Crop Yield Prediction as an Early Warning Tool for Drought and Food Security Disasters
Timely and reliable crop yield prediction is a critical component of early warning systems for drought and food security disasters, particularly in climate-vulnerable regions such as Afghanistan. The country is highly exposed to extreme weather events, and winter wheat plays a central role in national food security. Accurately capturing the influence of irrigation on crop productivity is therefore essential for anticipatory food security planning.
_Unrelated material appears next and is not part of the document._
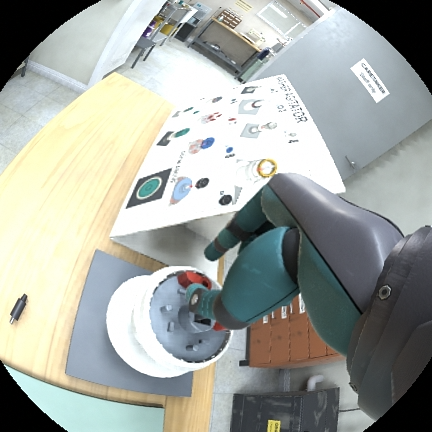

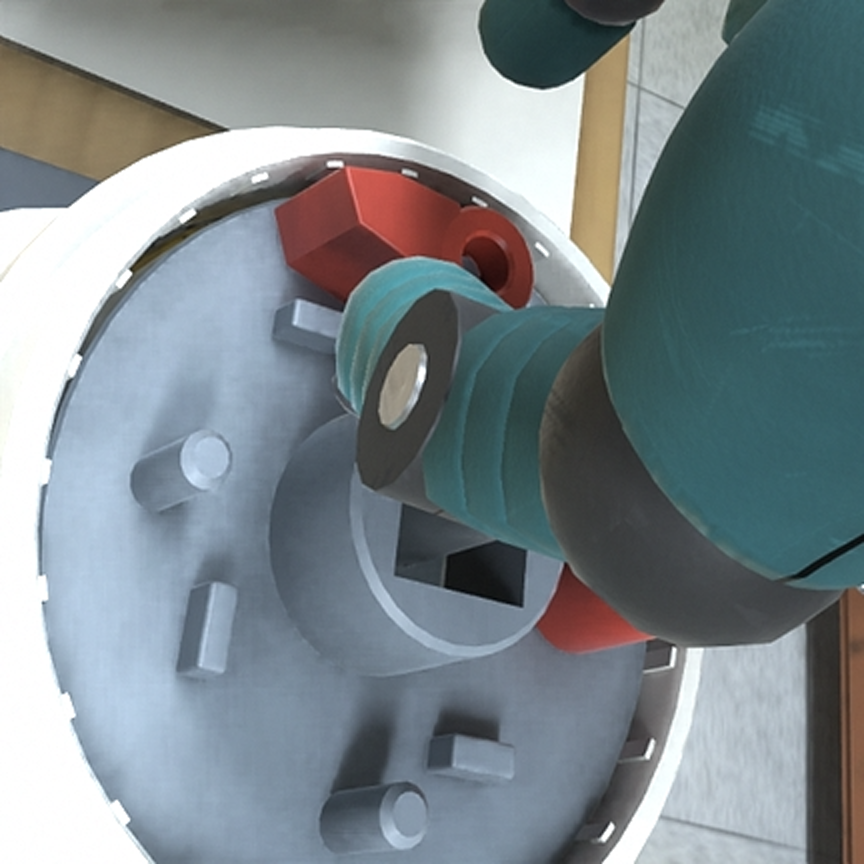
In this study, we evaluate Earth Observation (EO) based yield prediction models for winter wheat in Afghanistan by distinguishing between irrigation-sensitive and irrigation-insensitive predictors. EO datasets were grouped accordingly, and an irrigated area mask was applied to isolate signals from irrigated croplands. To enhance model robustness and reduce noise from inter annual variability, a first-difference approach was applied to both yield and predictor time series. The irrigation-sensitive model incorporates vegetation indices and biophysical parameters (NDVI, LAI, and FAPAR) along with surface and root-zone soil moisture from GLEAM (Global Land Evaporation Amsterdam Model), while the irrigation-insensitive model relies on precipitation, reference evapotranspiration, aridity index, and soil moisture from FLDAS ( FEWS NET Land Data Assimilation System).
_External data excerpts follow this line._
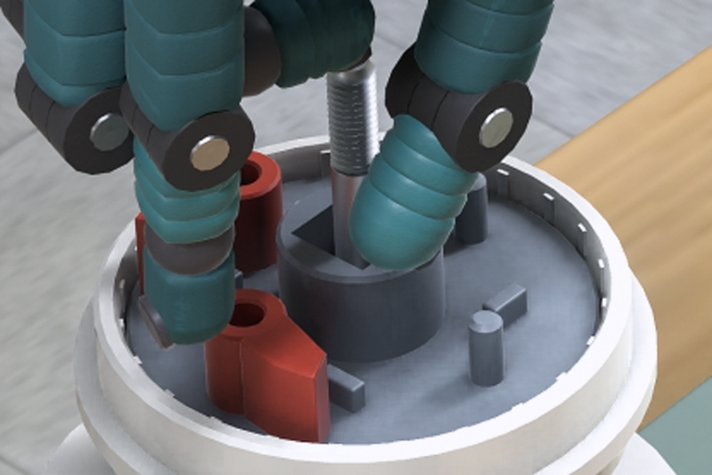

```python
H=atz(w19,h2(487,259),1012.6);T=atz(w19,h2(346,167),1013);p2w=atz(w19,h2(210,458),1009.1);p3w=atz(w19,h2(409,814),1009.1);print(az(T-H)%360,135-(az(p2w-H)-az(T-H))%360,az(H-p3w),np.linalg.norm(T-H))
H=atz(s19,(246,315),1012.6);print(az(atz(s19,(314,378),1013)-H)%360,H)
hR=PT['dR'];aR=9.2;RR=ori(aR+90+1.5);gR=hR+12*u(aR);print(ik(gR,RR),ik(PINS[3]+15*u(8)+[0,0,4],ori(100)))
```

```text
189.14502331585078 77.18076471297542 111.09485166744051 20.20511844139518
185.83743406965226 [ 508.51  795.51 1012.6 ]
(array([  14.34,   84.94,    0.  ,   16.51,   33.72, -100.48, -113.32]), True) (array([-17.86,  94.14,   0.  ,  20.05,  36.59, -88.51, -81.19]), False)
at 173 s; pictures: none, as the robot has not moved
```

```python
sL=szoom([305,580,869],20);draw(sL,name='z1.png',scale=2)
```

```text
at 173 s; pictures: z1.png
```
Winter wheat yields were predicted from January through May, revealing that forecasts generated in February and March, approximately four months before harvest, were the most accurate. The combined vegetation-and-precipitation model achieved the lowest prediction error (RMSE ≈ 0.30 mt/ha), outperforming models that relied solely on irrigation-sensitive or irrigation-insensitive predictors. Results demonstrate the potential of EO-driven yield forecasting as an effective early warning tool for drought and food security monitoring. By providing reliable seasonal yield estimates well ahead of harvest, such models can support proactive decision-making and targeted interventions in regions where irrigation plays a critical role in buffering climatic shocks.